As a result of the ownership changes, CP24 began to separate its operations from those of CITY-TV. This process began in 2008, with the introduction of new CP24-only personalities (which meant they were no longer seen anchoring/reporting on the CityNews side), new live eye trucks (also known as Breaking News Vehicles) which were outfitted with white and black design bearing the CP24 and red "Breaking News" decals, the establishment of a new studio and newsroom on the second floor of the 299 Queen Street West building in November of that year, and the removal of nearly all Citytv's news simulcasts from its schedule few weeks later on December 10 of that year, (excluding Breakfast Television), and replacing the 6 p.m. CityNews simulcast with CFTO's CTV News Toronto at Six. (Note: Critics had speculated that the latter change was likely as a response to the announcement of the CRTC granting approval to an application by Rogers Media for its own regional news channel focusing on the Greater Toronto Area, the CityNews Channel.)
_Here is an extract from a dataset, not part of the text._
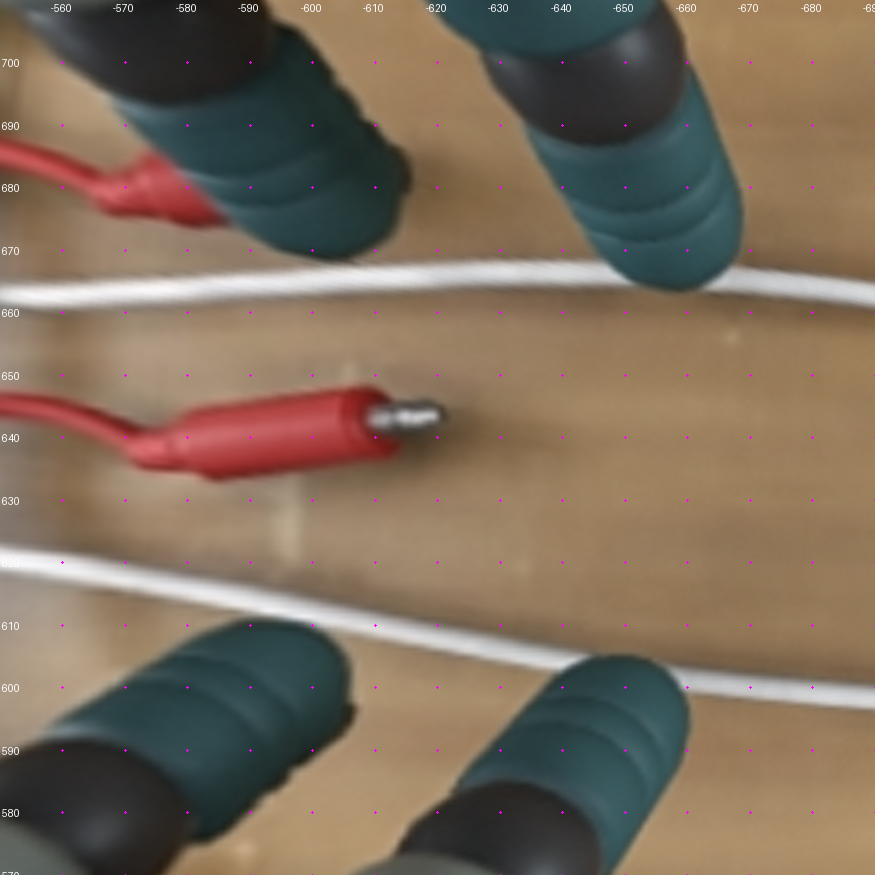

On March 26, 2009, Breakfast Television was replaced with the launch of its own new morning show, CP24 Breakfast, which marked the completion of CP24's separation from Citytv. Also coinciding with the launch, included the rebranding of its oldies music radio station 1050 CHUM (another station which was acquired in the CTV/CHUM acquisition) to a news talk radio format which operated as an audio simulcast of CP24 called "CP24 Radio 1050". The move was intended to broaden the network's reach as a multi-platform news source, but did not prove successful; Toronto Sun columnist Ted Woloshyn in particular pointed out that the station was simply airing a straight simulcast of CP24 television content that was not properly formatted for radio. (Note: This arrangement ended on April 13, 2011, with the launch of a new TSN-branded sports talk format, "TSN Radio 1050", (which became the first station of the new national TSN Radio network) few weeks after Bell Canada took control of CTVglobemedia's assets including CP24, with the latter company becoming known as Bell Media.)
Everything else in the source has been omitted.